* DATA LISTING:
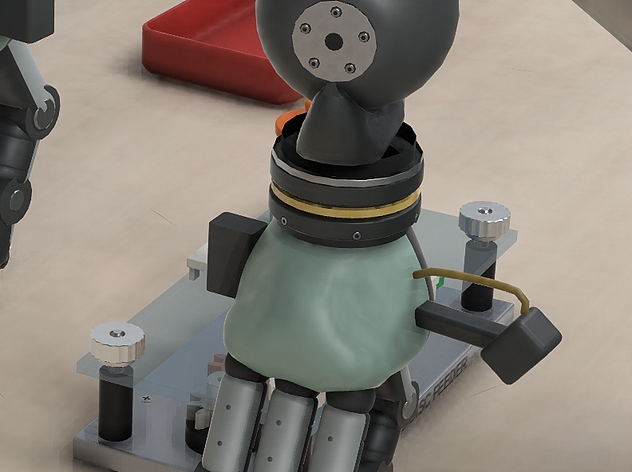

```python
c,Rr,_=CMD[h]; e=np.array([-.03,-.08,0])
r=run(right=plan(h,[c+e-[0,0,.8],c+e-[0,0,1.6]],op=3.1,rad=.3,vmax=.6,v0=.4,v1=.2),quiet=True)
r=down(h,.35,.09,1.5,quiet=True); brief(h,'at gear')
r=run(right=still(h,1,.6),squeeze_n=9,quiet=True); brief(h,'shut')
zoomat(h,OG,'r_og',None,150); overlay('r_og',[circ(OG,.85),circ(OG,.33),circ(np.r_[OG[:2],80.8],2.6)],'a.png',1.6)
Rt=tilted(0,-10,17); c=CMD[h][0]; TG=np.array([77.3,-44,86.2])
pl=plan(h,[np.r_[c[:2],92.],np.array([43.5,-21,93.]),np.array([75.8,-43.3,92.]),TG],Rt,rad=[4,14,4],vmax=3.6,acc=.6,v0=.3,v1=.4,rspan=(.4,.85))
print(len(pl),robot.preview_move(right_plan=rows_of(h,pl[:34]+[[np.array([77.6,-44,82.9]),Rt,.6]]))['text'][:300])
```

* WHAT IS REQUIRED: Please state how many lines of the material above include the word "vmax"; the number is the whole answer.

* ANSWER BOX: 2